Quality education and creaky buildings?
To finance the studies of the additional students, the Education Ministry had proposed an increase in expenditures of €38 million for the years 2009-2012 that would cover social allowances or accommodation expenses. However, the Finance Ministry has rejected that, stating that it is beyond the state budget’s capacities. Španková from the Education Ministry said this was a normal comment during the budgeting process and that talks are currently ongoing and the Education Ministry is searching for the appropriate budget category from which it can move funds for this purpose.
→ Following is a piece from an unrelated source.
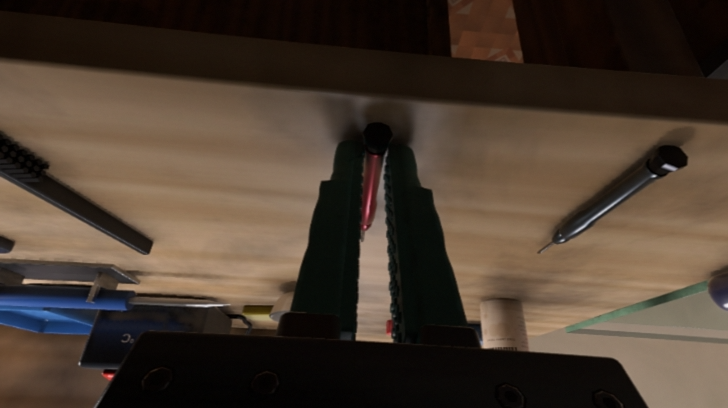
“Minister Mikolaj told the media repeatedly that the funds for these students are, or will be made [available],” Španková said, stressing that the necessary funds will be extended to the universities.
Gahér claimed that the rectors will insist that the government fulfil its promise and provide additional funds for the students they have admitted in order to lower the country’s number of registered unemployed.
Mirossay said the additional students will be included in his university’s budget plans for next year and that the university will surely make its ends meet and find the funds to finance the new students’ studies.
“We are used to allocating funds to where it’s most necessary and then missing it elsewhere – after all that’s why we live in creaky buildings,” Mirossay said.
The state budget approved by the government on September 30 for 2010 includes €12.6 million for those universities that responded positively to the call to admit more students. This year, €4.7 million should go for that purpose. The Education Ministry will divide it among the participating universities in the form of state subventions by the end of October 2009, according to the number of students admitted after July 23 and enrolled as of September 24, the SITA newswire reported. In the following two years, in 2011 and 2012, the government plans to spend more than €20 million for this purpose.